The repairman accepts the job reluctantly, fearing it will bring back painful memories of his own schizophrenia and force him to confront the question he has been trying to repress for years, ever since he left Earth: what was it he really saw that day he sat across the desk from his company's personnel manager and the man appeared to him as an assemblage of gears and electric circuitry? A hallucination or a vision, a psychotic breakdown or a sudden glimpse of true reality, stripped of its facade? Nevertheless, he grows attached to Manfred, eventually deciding, in the plumber's words (and with the same optimism that Dorothy felt with regard to her sister, Marion), that "it must be like fairlyland, in there, all beautiful and pure and real innocent."

A serious mistake, of course. Soon strange things start to happen. A Bruno Walter recording of a Mozart symphony becomes a hideous jangle of sound; the bodies of other people seem to split open as if in an accelerated process of organic decay. The entire objective universe in which the characters move about becomes progressively invaded by that of Manfred, who sucks them into his nightmarish reality, a place of absolute entropy, a land of death. The concept of the "tomb world" had fascinated Phil ever since he first came across it in essays by the Swiss psychiatrist Ludwig Binswanger. The schizophrenic, Binswanger believed, lives (if one can call it living) in a world of eternal death in which everything has happened and at the same time is still happening, in which nothing more can ever happen.
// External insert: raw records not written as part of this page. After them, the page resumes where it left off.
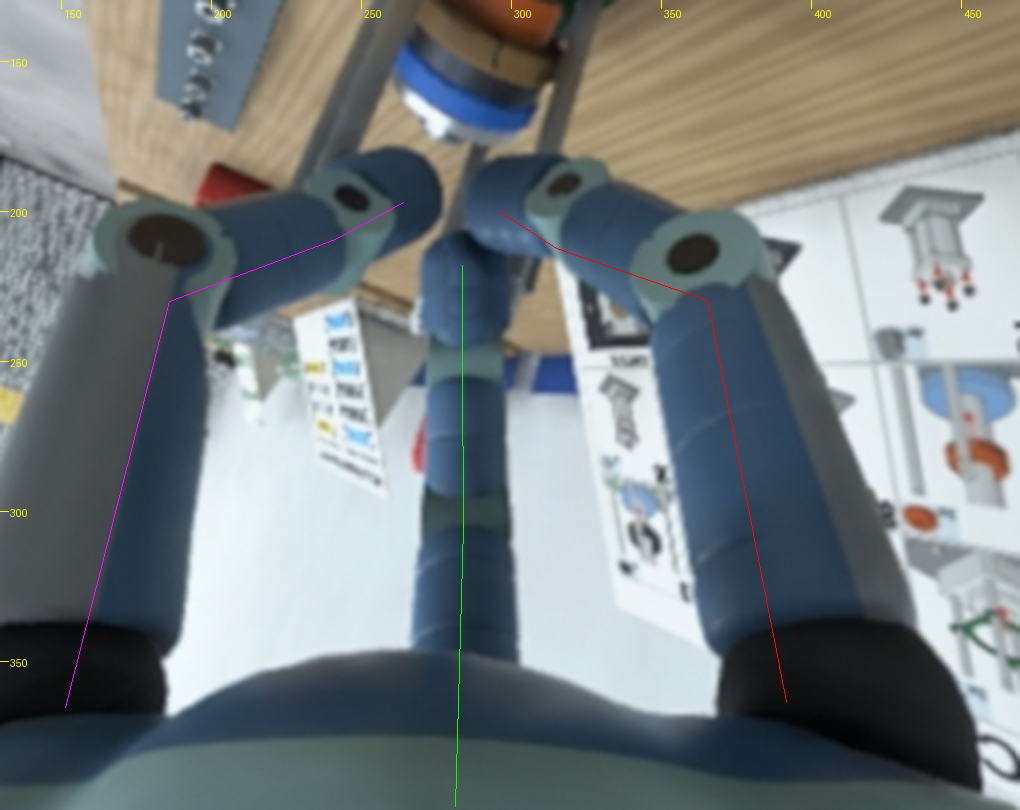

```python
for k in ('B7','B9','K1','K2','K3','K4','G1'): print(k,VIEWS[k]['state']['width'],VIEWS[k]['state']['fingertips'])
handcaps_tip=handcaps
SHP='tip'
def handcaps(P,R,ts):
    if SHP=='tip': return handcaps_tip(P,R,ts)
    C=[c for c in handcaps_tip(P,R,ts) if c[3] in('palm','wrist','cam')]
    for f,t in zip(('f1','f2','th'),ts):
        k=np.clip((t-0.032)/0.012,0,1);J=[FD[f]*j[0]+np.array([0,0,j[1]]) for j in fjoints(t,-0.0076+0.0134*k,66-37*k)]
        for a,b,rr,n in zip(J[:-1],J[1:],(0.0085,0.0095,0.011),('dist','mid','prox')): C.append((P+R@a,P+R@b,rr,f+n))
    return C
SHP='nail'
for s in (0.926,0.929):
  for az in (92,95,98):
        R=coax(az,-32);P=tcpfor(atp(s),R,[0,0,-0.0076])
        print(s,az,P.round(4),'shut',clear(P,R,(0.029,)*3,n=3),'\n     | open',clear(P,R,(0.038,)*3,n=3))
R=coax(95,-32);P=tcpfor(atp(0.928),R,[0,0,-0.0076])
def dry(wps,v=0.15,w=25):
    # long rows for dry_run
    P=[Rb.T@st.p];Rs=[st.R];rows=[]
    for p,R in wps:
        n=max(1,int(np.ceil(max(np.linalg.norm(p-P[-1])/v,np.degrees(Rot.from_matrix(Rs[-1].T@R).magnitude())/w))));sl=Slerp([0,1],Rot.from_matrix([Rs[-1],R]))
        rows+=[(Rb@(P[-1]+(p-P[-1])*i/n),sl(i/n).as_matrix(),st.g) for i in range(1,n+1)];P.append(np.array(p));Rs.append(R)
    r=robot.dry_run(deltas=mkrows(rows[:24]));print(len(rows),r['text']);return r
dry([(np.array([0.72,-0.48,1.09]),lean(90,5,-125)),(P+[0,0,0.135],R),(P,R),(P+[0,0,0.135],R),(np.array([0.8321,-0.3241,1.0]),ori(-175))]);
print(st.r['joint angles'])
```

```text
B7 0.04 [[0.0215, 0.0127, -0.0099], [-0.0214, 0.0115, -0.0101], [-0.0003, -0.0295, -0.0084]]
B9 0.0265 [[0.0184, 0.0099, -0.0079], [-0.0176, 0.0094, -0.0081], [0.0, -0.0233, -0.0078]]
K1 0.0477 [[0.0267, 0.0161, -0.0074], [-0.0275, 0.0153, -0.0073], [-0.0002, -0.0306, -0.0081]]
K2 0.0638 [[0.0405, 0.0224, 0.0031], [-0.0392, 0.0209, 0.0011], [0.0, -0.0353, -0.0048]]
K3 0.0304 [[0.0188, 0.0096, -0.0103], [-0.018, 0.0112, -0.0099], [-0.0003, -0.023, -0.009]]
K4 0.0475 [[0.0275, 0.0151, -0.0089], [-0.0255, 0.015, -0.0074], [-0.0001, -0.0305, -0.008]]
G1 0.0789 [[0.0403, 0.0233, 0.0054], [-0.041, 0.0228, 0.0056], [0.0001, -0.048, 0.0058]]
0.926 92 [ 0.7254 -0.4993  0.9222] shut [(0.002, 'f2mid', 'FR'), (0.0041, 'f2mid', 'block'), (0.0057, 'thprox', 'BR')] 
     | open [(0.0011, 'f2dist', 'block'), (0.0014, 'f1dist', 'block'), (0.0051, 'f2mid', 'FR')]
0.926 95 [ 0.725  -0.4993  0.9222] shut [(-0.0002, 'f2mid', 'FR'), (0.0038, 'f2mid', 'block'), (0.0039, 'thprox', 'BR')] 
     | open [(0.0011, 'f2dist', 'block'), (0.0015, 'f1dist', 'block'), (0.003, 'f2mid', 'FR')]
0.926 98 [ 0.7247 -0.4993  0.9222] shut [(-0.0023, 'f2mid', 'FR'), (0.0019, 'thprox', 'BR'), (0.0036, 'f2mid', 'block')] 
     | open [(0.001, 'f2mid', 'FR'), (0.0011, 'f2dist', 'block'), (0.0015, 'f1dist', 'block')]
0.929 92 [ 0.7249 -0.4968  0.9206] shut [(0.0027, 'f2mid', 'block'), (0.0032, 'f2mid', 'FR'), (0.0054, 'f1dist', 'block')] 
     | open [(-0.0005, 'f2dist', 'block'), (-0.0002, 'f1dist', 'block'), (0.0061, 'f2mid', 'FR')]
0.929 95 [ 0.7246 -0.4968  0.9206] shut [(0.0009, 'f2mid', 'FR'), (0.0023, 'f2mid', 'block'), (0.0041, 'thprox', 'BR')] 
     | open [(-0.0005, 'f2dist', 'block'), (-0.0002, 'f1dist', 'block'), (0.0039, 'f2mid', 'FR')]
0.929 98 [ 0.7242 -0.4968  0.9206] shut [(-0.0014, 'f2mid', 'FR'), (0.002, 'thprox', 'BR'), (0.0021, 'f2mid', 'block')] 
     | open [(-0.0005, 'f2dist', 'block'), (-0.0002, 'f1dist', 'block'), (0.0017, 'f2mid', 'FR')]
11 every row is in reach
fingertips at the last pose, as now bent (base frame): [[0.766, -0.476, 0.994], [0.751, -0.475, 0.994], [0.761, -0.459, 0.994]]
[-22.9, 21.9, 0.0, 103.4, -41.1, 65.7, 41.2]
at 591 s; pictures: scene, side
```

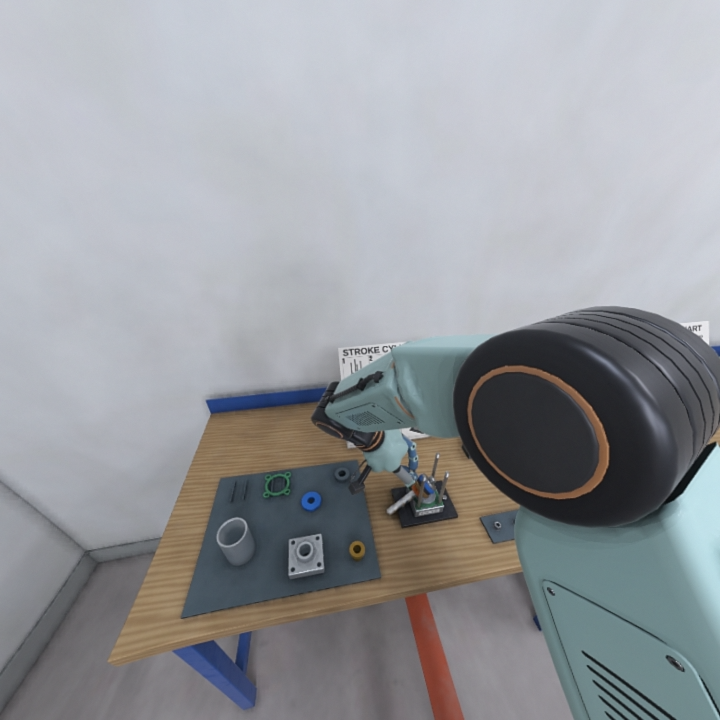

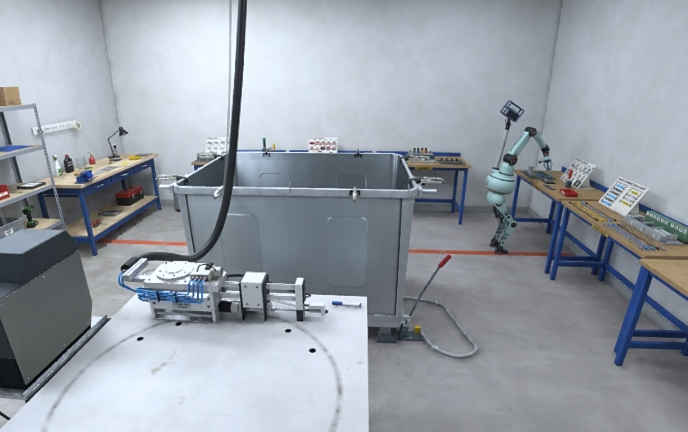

This "tomb" swallows up anyone who approaches it; it is waiting there to engulf everything and everyone.

All the characters in the novel become Manfred; no one can speak except to produce the desolate noises that are his response to the world. "I kept on going," the horrified repairman tries desperately to explain, looking for someone who I could still talk to. Who wasn't like—him." The ex-plumber gets his wish and travels through time, but it's Manfred's time that he travels through, the time of the tomb world, and the voyage turns hellish. His once-faithful secretary has become a predatory monster, everyday objects have taken on sharp, angry edges, the coffee he drinks tastes bitter and poisonous. A mask of empty darkness hangs in the air above his face and begins to descend on him. Now he realizes that never again will he see the living world he so foolishly left behind; he knows he will die in Manfred's autistic world—which he does.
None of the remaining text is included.